I love the use of the word 'love' in this question. How often do we have 'love' and 'maths' in the same sentence? But it makes complete sense, 'cause maths is beautiful. Because I do think, when we’re a child, maths is enjoyable. Counting, noticing whether you count from the left or the right you get the same number. New little mathematical puzzles, as children we enjoy them and we lose that love of maths through school. And at the end of school in year 12 there's very few left who profess a love for maths.

I have a T-shirt which says, there's a maths exam tomorrow and I just wear it around uni, it freaks everyone out. It's like maths is a threat, it's an evil thing, almost, by the end. So, computational thinking is a great opportunity for students to rediscover their love of thinking rigorously and systematically. Yet, at the same time, being able to be creative because at school it's very hard to teach maths to be both rigorous and creative, but there are 17 million programs that can solve any particular computational problem.

So, you can have 17 million answers and if you give the same question every year to a different group of students over your whole profession, I bet you'll never see the same thing twice. And that's wonderful. And that is more inspiring to a student than a right, wrong tick. Yes, cross, no. So, I absolutely love that about computational thinking. Also, I love that you are solving real life problems. So, solving a problem in mathematics sometimes can seem very abstract, but writing a program is nicely concrete.

So, those who say, “Aw, I'll never have a use for maths,” as their reason why they don't like maths anymore. They wouldn't say that about computational thinking because they'll see, "Well actually, I wrote this program to do 'blah', and it was really fun, and now I want to do another one." So, yeah, absolutely. And it's playful, and you can share it with other people and you can do it collaboratively. There's just so many good things about computational thinking. So, yes, absolutely. Let's hope it rediscovers a love of mathematics and mathematical thinking, amongst all our kids.

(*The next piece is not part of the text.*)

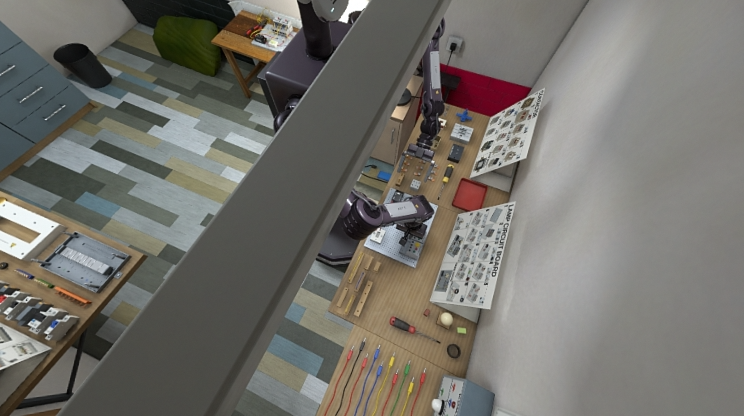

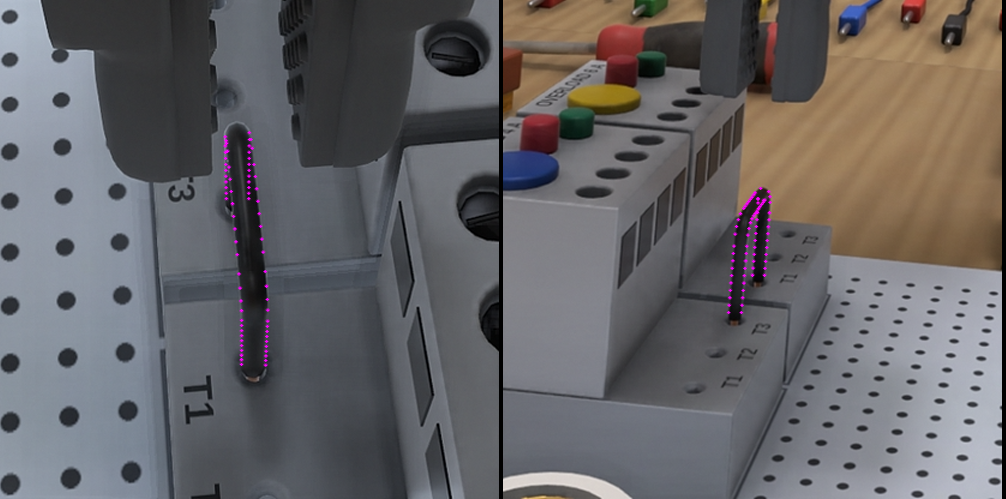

Could something like data science, as an example of computational thinking in maths, together in action, be an in-road for students? What might other applications be?

So, data science is very trendy at the moment with employers, and there's all these new AI, well, there's one main new AI strategy, which people have discovered, deep learning, which is now allowing us to do all sorts of data science stuff.

So, yeah, I guess the answer is yes. You could use data science and that would be fun, but the sky's the limit to what you could do. I would ask the students, what are the problems that they're interested in, what are the things that they care deeply about? Maybe it's something to do with global warming, so then collect data, build devices that collect stream temperatures or salinities and log that. Find out what they really like and do it. There's computational solutions to every problem, partial solutions, at least.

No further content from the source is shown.